Fred’s Career
1968: CBC Radio in Montreal – News writer
1969-1975: CBC Television – The Business Desk
1975: CBC Investigative team: Wage & Price Control board
1976: CBC National Business Reporter (Toronto)
1981: CBC Current Affairs – Production of 1-hour documentaries
1982 – 1987: CBC – The Journal
1980’s & 1990’s: Journalist – writing over 250 articles for The Economist, BusinessWeek, The Christian Science Monitor, and other major publications
1997: CBC Newsworld Business Team
1998-2010: CBC Business News – host
2000: Publication of first novel title The Stringer
2010: Publication of Fred’s second novel The Obit Man
2011- current: Freelance Writer, Author, Broadcaster, Speaker & Consultant
Journalist – Print Media
While working in broadcasting Langan was always active as a contributor and regular stringer. His first regular string was for Time Canada, and his work there is part of the background for his novel, The Stringer. While at Time Canada he broke a story on airline pilots resisting the use of French in air traffic control.
His regular strings included: Time Canada, BusinessWeek, and The Economist. Over a period of 8 years he filed 250 stories to The Economist. His other major string at that time was The Christian Science Monitor. He contributed to the International Herald Tribune and The New York Times, including a cover story on Canada abolishing the Foreign Investment Review Agency in the mid 1980s.
From the late 80s until 2006 he was the Canadian correspondent for the Daily Telegraph.
Obituaries. Fred Langan has written around 2,000 obituaries. He first started writing obituaries for the Daily Telegraph, which when it was owned by Conrad Black took an interest in Canadian news. When the National Post started he offered them a version of a Telegraph obit on Major Guy d’Artois, a Canadian war hero with the French Resistance. A photo of d’Artois and Charles de Gaulle ran on page one.

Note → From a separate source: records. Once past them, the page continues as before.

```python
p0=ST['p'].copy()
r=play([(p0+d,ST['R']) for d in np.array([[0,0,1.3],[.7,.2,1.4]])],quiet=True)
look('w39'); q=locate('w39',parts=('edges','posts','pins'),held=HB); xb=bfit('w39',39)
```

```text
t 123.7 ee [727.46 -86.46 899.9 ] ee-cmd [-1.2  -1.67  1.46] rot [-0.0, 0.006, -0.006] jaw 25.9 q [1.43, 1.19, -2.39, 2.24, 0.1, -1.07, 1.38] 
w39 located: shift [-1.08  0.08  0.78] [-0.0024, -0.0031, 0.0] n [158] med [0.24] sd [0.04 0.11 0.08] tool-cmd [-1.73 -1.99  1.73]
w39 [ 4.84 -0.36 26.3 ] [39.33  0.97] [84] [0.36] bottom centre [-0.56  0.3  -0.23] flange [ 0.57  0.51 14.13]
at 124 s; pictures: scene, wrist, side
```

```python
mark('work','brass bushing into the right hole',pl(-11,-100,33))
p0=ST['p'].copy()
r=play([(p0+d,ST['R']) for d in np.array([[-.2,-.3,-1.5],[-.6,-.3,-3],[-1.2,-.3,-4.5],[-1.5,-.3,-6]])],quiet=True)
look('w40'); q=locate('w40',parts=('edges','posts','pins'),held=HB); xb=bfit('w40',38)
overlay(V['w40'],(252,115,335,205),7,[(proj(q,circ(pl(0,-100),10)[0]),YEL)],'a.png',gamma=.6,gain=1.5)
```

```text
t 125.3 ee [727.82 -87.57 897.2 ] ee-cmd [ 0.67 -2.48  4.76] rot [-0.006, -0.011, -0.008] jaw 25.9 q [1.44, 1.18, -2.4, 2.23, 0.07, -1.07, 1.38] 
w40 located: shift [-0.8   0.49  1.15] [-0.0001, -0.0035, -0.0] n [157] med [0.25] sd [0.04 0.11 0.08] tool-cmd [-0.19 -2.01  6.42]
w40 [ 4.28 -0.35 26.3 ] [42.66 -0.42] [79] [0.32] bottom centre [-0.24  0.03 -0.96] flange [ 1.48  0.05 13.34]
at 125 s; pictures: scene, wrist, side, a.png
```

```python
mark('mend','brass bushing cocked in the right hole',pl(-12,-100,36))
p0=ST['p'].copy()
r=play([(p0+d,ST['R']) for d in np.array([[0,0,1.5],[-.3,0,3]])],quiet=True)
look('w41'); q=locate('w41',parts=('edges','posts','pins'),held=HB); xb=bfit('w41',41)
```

That obit is the basis for his novel, The Obit Man.
He then wrote as many as three obits a week for the Post for several years, switching to Globe and Mail late where for a while he wrote under the pen name James MacCready, an in-joke since that is a name on his family tombstone in Mount Royal cemetery.
He continues to write obits for the Globe and Mail.
Journalist – Television
Fred Langan started as a news writer on the radio desk at CBC Montreal in March of 1968. He had just turned 22. His first broadcast was soon afterwards, reporting on a strike at the St. Lawrence Seaway. By September of 1968 he was working television and reported occasionally, including the police strike in Montreal and the bed in of John Lennon and Yoko Ono in 1969.
Langan was soon a regular reporter for both local and national news. This period is covered in his novel, The Stringer. He worked in Ottawa in 1975 on a special team covering wage and price controls. After covering the Olympics in 1976 he moved to Toronto as the first National Business reporter. He worked as a correspondent in London in 1977.
In 1980 he shifted to Current Affairs making hour-long documentaries on a variety of economic subjects. In 1982 he moved to The Journal and was a producer and presenter of short documentaries. He left the CBC to go freelance full time in December of 1987.
Christian Science Monitor Television. Langan did several documentaries for this short-lived TV network. The most important was a profile of Costa Rica, including an interview with Oscar Arias, the country’s president who won a Nobel Peace Prize.
Venture. Langan was a regular contributor to this new business program. Many of his items were off beat stories shot in England on subjects such as where to buy shirts on London’s Jermyn Street or the high cost of keeping up a stately home.
Business News. Langan went back on staff at the CBC in 1997 after 10 years of pure freelancing. Within a year and half he was host of CBC Business News, a nightly look at markets and business trends. It was a live half hour program and had the top ratings on CBC Newsworld, the Canadian equivalent of CNN. The program was cancelled in 2010 and for a year and half Langan did spot business news in the studio every hour and filed reports for CBC Radio. He retired from the CBC in April of 2011.